Thomas Freese, Ph.D., Principal Investigator (tefreese@ix.netcom.com)
Richard Rawson, Ph.D., Co-Investigator
Sherry Larkins, Ph.D., Project Director

The ISAP training department has been contracted by the LAC Department of Mental Health (DMH) to provide skills-based trainings and supervision on co-occurring disorders to DMH staff of children’s agencies. In 2008, ISAP will provide up to 20 interactive and didactic trainings throughout LAC, along with targeted on-going coaching and mentoring to help staff acquire new skills for treating clients with co-occurring disorders (COD). ISAP is collaborating with three community-based organizations, with expertise in both integrated treatment and training of providers, to design a new training curriculum based on an integrated model of intervention for co-occurring substance and mental health disorders for children ages 0-15 and their caregivers. The training is designed to increase skills and improve the effectiveness of DMH staff in caring for this hard-to-treat population. The curriculum will be split into two training modules. The first will include an overview of the integrated approach to treating COD and information on developmentally appropriate screening and assessment of children and their caregivers. The second module will focus on the issue of trauma as it relates to treating children and their caregivers who have co-occurring disorders. Each training module will be offered multiple times in several regions throughout the county to ensure that the training program is accessible to as many DMH staff and with as few barriers to participation as possible.

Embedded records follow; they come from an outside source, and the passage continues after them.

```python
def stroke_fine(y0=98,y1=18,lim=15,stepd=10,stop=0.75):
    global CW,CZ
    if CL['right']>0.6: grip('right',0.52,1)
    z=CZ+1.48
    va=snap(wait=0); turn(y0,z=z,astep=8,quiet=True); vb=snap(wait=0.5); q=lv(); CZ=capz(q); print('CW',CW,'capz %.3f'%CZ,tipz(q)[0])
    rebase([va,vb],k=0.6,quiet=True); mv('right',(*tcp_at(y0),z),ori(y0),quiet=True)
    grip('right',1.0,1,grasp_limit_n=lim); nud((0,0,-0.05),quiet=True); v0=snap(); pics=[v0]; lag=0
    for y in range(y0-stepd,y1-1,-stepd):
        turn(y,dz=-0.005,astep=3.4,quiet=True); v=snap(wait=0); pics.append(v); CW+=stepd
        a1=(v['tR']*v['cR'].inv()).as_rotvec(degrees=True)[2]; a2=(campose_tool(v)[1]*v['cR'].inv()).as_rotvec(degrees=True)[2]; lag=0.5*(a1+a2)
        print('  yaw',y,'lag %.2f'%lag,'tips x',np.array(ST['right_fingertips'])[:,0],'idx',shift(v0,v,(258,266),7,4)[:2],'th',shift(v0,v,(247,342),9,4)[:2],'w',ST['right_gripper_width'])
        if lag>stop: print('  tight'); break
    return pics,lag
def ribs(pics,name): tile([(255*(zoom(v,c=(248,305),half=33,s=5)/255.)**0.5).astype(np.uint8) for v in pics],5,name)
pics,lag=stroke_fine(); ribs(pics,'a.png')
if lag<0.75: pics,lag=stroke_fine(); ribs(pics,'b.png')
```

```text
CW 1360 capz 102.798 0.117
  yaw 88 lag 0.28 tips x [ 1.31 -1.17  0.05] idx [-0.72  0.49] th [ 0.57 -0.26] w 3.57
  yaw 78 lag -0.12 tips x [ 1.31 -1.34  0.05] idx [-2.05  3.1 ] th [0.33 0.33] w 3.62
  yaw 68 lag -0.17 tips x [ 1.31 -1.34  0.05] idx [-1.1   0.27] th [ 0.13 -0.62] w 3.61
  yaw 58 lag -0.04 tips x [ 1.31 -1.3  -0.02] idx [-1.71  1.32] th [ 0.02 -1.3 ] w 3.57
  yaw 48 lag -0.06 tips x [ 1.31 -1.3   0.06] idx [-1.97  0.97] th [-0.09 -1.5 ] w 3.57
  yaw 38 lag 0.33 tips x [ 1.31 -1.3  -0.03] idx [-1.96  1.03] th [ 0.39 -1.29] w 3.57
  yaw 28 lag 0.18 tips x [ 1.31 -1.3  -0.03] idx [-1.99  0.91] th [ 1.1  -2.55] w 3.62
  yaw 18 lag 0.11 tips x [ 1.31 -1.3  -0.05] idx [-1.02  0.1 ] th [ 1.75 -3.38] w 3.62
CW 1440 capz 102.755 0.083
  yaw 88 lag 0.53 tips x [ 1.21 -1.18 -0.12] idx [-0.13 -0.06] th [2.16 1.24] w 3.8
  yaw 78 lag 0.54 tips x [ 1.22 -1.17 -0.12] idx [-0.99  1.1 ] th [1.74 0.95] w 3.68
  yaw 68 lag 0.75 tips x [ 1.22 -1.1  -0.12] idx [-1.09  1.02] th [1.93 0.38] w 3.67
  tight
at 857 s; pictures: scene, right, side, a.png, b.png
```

Integrated Services for Co-Occurring Mental Health and Substance Abuse Disorders for Children (0–15) was funded by the Los Angeles County Department of Mental Health, Contract (November 2007 to December 2008).


METH INSIDE OUT Video Series

Thomas Freese, Ph.D., Principal Investigator (tefreese@ix.netcom.com)

METH INSIDE OUT is a groundbreaking video-based treatment curriculum on methamphetamine addiction and recovery. The series is designed to equip meth users, their families and the professionals who assist them with a solid understanding of the neurological basis of addiction, effective tools for recovery, and, most importantly, hope for the future. Presented by UCLA, the world leaders in methamphetamine research, and Eyes of the World Media Group, this research-based series presents the most up-to-date information in a compelling and easy-to-understand format. METH INSIDE OUT emphasizes the human impact of addiction by sharing personal stories of users and their families. Shot in high definition with state-of-the-art graphics, the series goes beyond presenting information by engaging and inspiring viewers. Created for maximum flexibility, the curriculum is designed to meet the needs of treatment centers, jails/prisons, community centers, social service agencies and universities. The series is comprised of five episodes, which can be used individually or as a set. Companion Leader’s Guides allow counselors to maximize the educational potential of each episode. After an initial overview episode (The Complete Picture), each subsequent episode focuses on a critical set of topics: the brain and behavior (Brain & Behavior), the body (The Physical Reality), family (Rebuilding Relationships), and treatment (Windows to Recovery).

Methamphetamine Video Series was funded by the State of California Alcohol and Drug Programs, Contract 06-00169 (June 2007 to June 2009).